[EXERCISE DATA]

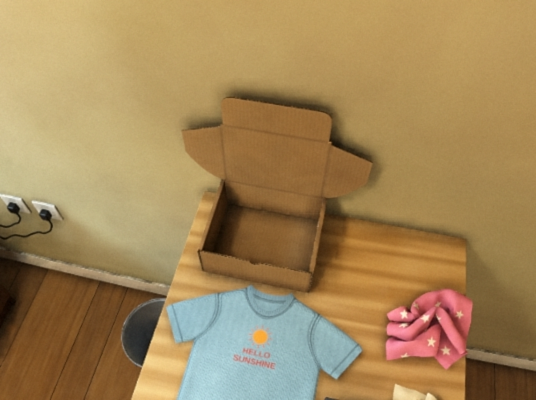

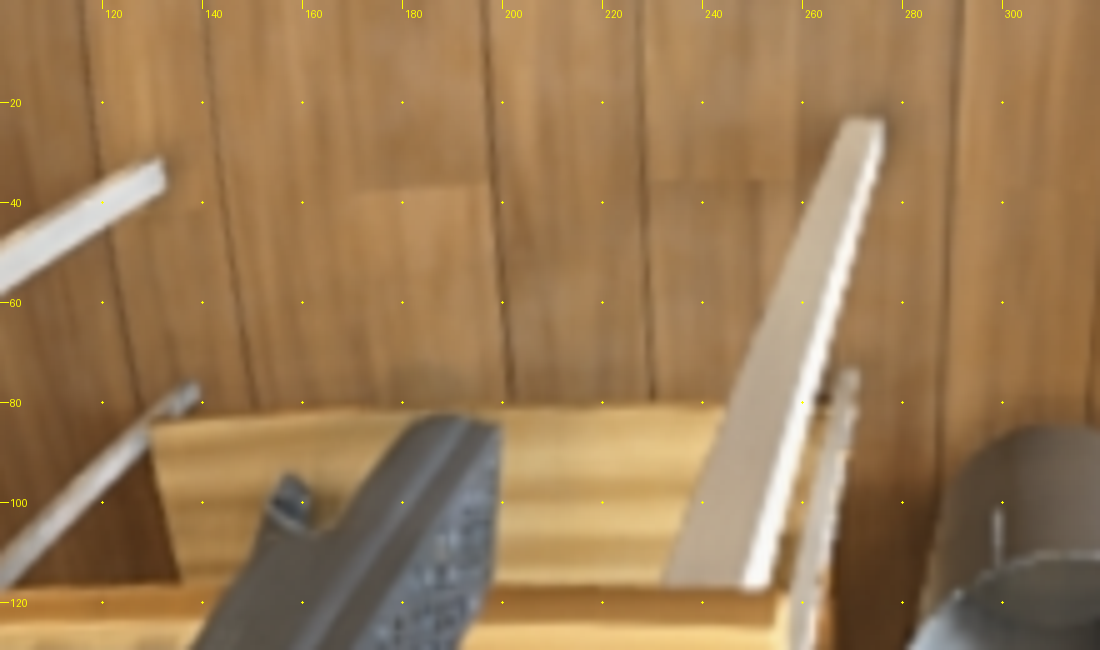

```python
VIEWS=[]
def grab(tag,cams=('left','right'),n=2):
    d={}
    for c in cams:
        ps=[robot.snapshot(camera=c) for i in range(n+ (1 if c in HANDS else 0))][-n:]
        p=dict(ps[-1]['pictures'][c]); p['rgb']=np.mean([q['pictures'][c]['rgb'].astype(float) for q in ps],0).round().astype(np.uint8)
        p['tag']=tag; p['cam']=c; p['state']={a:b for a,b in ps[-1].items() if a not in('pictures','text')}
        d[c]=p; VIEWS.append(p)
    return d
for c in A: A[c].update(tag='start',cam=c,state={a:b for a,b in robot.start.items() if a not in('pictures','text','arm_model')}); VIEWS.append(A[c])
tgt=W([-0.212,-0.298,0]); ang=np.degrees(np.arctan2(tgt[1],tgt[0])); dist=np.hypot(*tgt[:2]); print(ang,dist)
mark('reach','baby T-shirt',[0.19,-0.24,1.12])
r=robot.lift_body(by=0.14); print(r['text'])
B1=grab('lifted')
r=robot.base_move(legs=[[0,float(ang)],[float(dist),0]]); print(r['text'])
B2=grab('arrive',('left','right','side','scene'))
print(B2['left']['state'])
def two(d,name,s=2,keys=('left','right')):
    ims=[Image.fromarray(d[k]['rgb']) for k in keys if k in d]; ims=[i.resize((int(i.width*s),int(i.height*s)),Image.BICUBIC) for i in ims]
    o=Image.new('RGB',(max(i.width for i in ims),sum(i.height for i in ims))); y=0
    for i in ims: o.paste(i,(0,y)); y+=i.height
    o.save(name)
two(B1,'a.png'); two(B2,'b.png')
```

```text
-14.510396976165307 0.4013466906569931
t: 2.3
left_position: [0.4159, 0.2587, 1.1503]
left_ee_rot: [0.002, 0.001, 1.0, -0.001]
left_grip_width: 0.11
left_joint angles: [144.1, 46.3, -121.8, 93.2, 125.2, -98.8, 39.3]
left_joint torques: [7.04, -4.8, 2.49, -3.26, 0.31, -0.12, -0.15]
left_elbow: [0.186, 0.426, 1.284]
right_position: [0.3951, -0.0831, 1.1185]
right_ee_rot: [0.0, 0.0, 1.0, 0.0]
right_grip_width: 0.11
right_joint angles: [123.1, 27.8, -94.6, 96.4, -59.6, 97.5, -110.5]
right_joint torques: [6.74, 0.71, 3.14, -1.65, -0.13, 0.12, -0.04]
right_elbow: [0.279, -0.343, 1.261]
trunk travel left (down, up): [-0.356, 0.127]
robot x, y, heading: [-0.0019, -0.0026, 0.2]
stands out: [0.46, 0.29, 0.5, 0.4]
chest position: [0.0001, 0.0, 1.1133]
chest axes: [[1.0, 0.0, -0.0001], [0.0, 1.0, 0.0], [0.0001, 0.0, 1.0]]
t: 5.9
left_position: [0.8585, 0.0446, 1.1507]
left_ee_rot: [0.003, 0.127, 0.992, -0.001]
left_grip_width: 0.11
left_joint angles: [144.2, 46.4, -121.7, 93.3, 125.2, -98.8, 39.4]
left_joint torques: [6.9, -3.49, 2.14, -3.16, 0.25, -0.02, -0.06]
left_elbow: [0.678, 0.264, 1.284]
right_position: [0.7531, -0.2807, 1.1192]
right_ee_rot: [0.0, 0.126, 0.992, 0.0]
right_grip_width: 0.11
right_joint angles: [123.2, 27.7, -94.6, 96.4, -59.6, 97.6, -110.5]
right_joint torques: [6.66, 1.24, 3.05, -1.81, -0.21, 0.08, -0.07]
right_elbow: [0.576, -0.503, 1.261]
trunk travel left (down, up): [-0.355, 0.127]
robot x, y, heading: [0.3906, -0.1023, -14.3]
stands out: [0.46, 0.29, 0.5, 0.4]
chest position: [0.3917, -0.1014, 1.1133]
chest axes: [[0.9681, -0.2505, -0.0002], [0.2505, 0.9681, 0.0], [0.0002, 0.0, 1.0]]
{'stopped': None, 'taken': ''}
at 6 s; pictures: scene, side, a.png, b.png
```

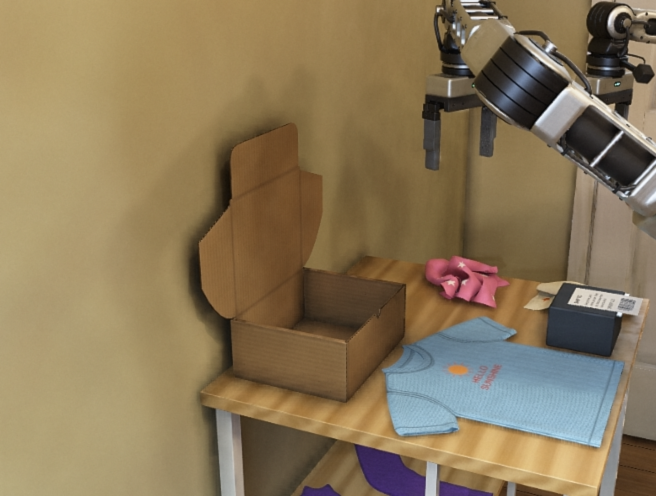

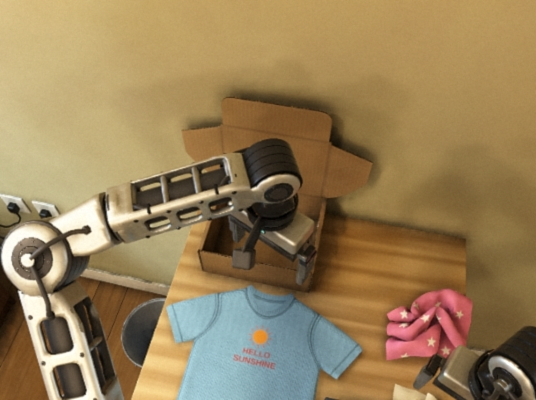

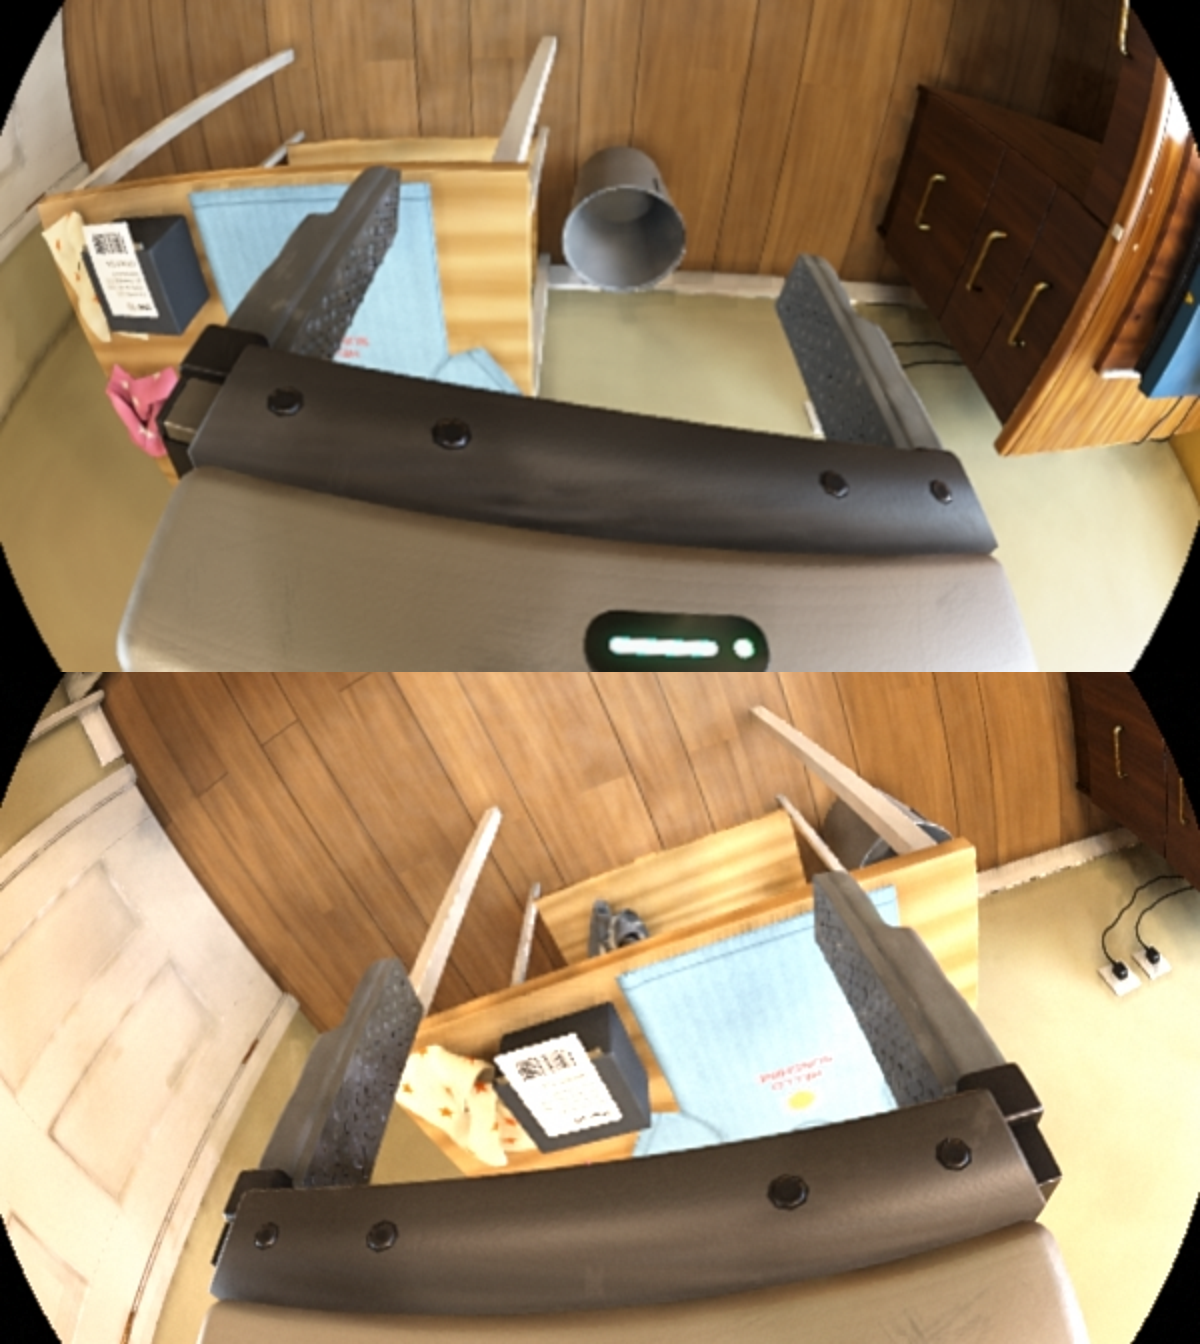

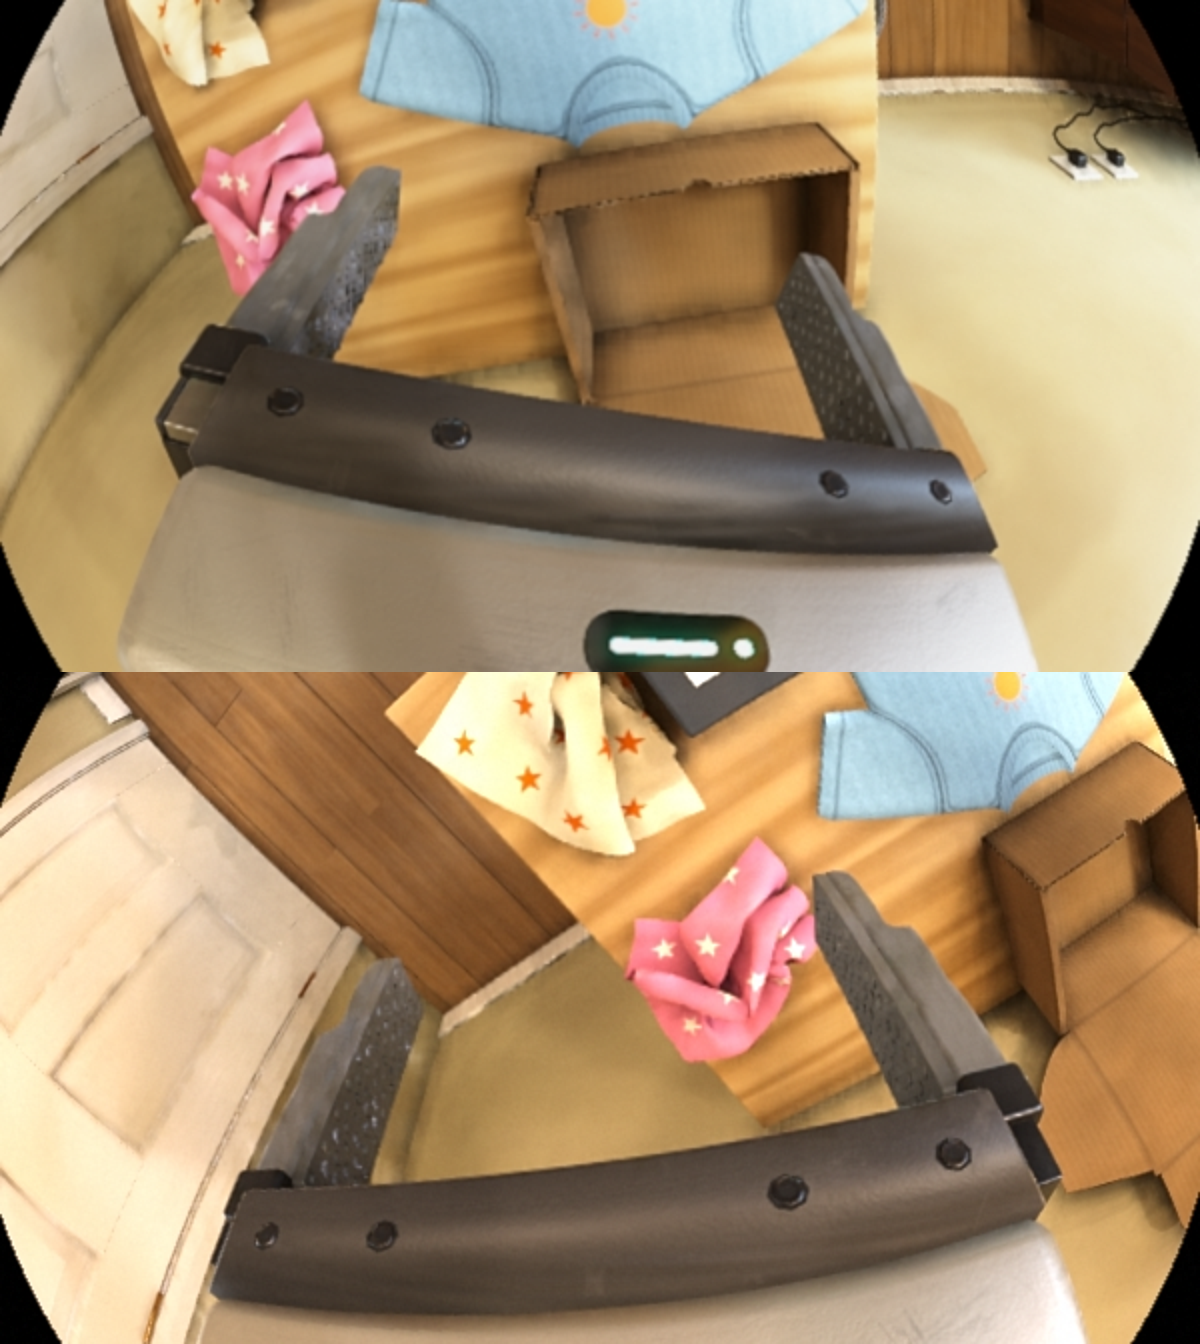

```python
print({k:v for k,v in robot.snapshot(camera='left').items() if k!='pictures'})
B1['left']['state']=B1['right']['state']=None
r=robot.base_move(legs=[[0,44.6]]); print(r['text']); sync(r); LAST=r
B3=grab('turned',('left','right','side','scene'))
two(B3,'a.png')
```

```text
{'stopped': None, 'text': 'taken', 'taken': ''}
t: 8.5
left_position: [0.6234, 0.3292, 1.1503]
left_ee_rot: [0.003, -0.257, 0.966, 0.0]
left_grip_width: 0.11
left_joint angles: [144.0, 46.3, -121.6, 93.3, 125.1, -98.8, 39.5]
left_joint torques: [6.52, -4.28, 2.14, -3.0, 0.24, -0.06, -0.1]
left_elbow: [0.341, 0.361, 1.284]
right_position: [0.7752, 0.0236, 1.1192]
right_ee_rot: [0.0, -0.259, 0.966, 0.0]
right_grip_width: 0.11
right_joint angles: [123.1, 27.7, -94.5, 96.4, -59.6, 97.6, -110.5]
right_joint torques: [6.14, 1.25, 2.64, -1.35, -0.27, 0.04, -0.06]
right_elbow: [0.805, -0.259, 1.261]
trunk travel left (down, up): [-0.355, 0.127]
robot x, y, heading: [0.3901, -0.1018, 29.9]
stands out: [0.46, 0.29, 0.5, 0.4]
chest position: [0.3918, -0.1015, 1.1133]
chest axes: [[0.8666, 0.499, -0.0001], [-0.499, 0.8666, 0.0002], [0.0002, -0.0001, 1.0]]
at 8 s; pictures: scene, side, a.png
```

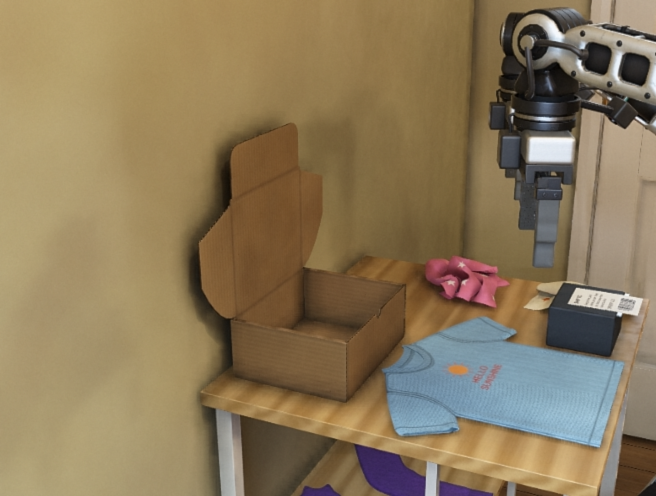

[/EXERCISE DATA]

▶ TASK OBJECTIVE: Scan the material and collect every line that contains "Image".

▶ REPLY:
    ims=[Image.fromarray(d[k]['rgb']) for k in keys if k in d]; ims=[i.resize((int(i.width*s),int(i.height*s)),Image.BICUBIC) for i in ims]
    o=Image.new('RGB',(max(i.width for i in ims),sum(i.height for i in ims))); y=0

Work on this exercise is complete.